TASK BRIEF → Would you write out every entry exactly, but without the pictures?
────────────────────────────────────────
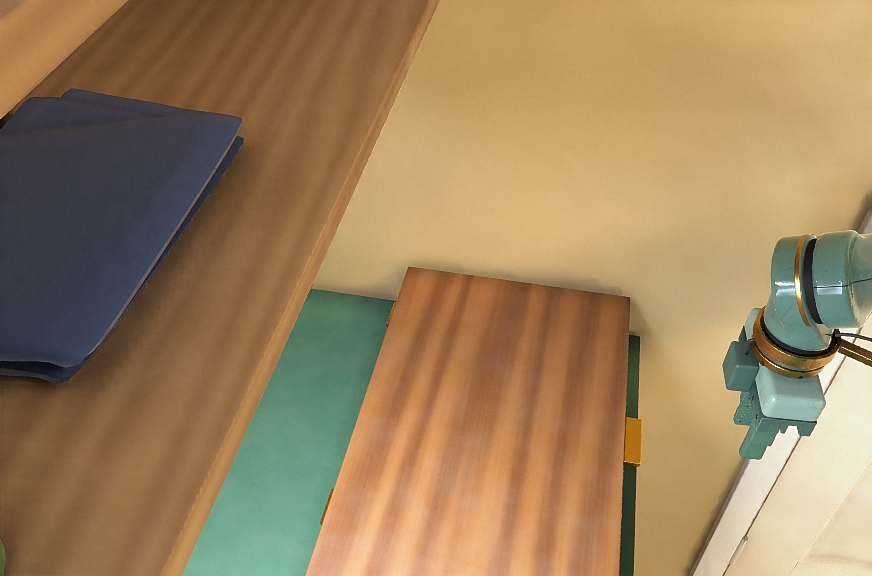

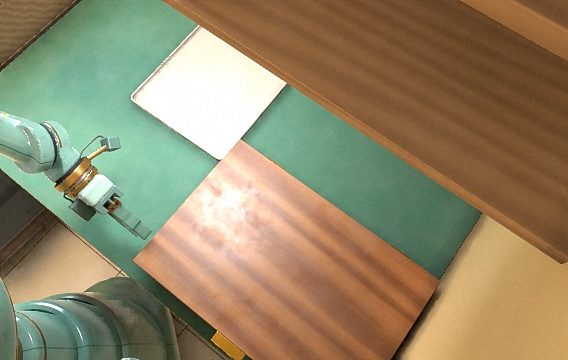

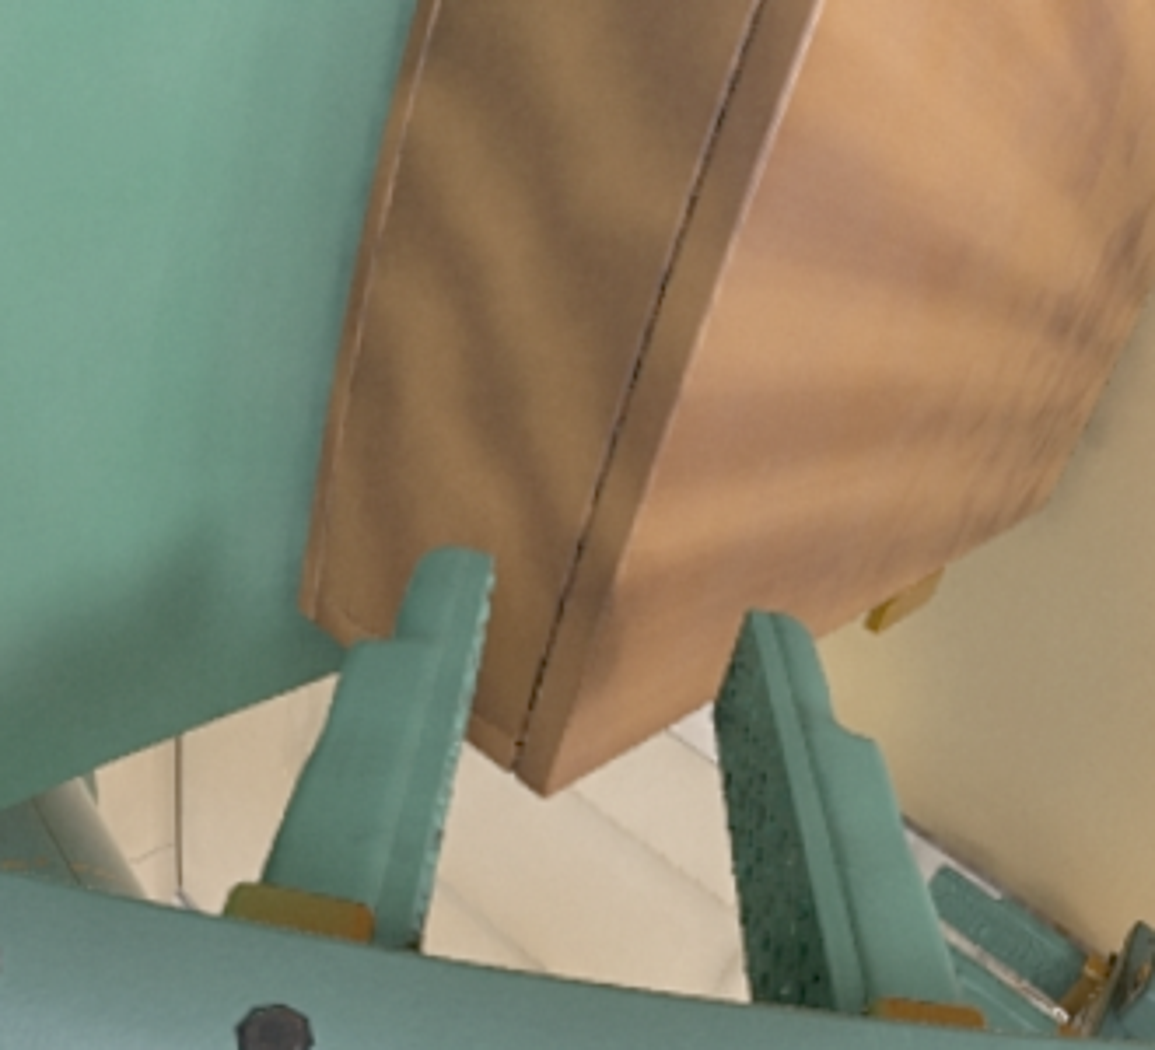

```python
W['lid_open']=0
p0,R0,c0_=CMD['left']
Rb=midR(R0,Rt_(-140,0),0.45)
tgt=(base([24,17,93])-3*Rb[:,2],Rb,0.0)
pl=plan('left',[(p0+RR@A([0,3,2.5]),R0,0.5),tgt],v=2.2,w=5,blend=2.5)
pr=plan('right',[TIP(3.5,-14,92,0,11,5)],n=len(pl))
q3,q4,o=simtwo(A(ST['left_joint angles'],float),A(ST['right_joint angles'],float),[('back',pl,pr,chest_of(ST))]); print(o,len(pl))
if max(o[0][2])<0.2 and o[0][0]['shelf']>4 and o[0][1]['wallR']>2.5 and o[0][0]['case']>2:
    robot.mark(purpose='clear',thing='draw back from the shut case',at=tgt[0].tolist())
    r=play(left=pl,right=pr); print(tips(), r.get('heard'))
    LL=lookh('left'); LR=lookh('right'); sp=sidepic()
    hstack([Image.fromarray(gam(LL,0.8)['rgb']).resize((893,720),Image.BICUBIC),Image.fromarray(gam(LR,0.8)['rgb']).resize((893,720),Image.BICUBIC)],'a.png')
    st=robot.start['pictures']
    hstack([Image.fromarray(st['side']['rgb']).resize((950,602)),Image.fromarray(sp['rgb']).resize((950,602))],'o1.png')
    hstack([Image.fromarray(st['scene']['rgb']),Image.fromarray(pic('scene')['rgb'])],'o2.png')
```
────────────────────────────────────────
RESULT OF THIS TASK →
```python
W['lid_open']=0
p0,R0,c0_=CMD['left']
Rb=midR(R0,Rt_(-140,0),0.45)
tgt=(base([24,17,93])-3*Rb[:,2],Rb,0.0)
pl=plan('left',[(p0+RR@A([0,3,2.5]),R0,0.5),tgt],v=2.2,w=5,blend=2.5)
pr=plan('right',[TIP(3.5,-14,92,0,11,5)],n=len(pl))
q3,q4,o=simtwo(A(ST['left_joint angles'],float),A(ST['right_joint angles'],float),[('back',pl,pr,chest_of(ST))]); print(o,len(pl))
if max(o[0][2])<0.2 and o[0][0]['shelf']>4 and o[0][1]['wallR']>2.5 and o[0][0]['case']>2:
    robot.mark(purpose='clear',thing='draw back from the shut case',at=tgt[0].tolist())
    r=play(left=pl,right=pr); print(tips(), r.get('heard'))
    LL=lookh('left'); LR=lookh('right'); sp=sidepic()
    hstack([Image.fromarray(gam(LL,0.8)['rgb']).resize((893,720),Image.BICUBIC),Image.fromarray(gam(LR,0.8)['rgb']).resize((893,720),Image.BICUBIC)],'a.png')
    st=robot.start['pictures']
    hstack([Image.fromarray(st['side']['rgb']).resize((950,602)),Image.fromarray(sp['rgb']).resize((950,602))],'o1.png')
    hstack([Image.fromarray(st['scene']['rgb']),Image.fromarray(pic('scene')['rgb'])],'o2.png')
```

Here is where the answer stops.